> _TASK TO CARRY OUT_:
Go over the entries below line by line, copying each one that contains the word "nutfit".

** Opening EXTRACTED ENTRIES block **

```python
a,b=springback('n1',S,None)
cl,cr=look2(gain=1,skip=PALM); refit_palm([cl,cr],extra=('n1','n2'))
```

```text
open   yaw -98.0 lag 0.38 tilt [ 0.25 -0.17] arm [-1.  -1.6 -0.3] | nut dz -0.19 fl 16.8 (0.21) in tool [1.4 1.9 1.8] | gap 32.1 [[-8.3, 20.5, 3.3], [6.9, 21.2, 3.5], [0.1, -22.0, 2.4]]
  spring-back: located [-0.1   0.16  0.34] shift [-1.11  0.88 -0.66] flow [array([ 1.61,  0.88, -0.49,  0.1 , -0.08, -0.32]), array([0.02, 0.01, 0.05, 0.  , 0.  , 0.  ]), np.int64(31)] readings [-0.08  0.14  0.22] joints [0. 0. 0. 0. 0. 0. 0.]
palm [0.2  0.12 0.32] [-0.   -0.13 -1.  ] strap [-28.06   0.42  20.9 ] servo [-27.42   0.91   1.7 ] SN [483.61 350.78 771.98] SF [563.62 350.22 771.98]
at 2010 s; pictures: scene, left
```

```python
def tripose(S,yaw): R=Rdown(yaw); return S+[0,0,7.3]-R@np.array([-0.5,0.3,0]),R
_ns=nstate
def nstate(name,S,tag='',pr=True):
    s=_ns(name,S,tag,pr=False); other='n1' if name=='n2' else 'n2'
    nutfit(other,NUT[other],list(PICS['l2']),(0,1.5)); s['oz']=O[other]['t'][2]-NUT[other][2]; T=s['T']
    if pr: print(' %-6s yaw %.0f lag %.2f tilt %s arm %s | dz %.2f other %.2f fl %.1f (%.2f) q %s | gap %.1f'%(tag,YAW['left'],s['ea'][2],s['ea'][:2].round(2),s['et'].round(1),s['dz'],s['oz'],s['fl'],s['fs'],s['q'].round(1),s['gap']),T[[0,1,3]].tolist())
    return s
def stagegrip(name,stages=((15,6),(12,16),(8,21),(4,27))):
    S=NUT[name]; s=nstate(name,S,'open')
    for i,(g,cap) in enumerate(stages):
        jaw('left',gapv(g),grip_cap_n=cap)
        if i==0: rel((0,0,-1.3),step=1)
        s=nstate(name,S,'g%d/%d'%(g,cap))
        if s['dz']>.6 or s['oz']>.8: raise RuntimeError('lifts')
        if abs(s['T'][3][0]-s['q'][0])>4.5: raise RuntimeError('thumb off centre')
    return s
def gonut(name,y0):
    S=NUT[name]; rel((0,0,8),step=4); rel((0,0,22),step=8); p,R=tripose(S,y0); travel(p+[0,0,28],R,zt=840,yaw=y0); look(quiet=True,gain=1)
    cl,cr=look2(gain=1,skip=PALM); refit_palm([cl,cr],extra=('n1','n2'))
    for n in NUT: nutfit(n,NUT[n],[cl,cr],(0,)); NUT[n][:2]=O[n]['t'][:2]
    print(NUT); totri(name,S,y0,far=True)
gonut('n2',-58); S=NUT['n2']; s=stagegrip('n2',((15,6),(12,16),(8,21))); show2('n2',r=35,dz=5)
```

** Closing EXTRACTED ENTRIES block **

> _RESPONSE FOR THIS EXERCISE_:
    nutfit(other,NUT[other],list(PICS['l2']),(0,1.5)); s['oz']=O[other]['t'][2]-NUT[other][2]; T=s['T']
    for n in NUT: nutfit(n,NUT[n],[cl,cr],(0,)); NUT[n][:2]=O[n]['t'][:2]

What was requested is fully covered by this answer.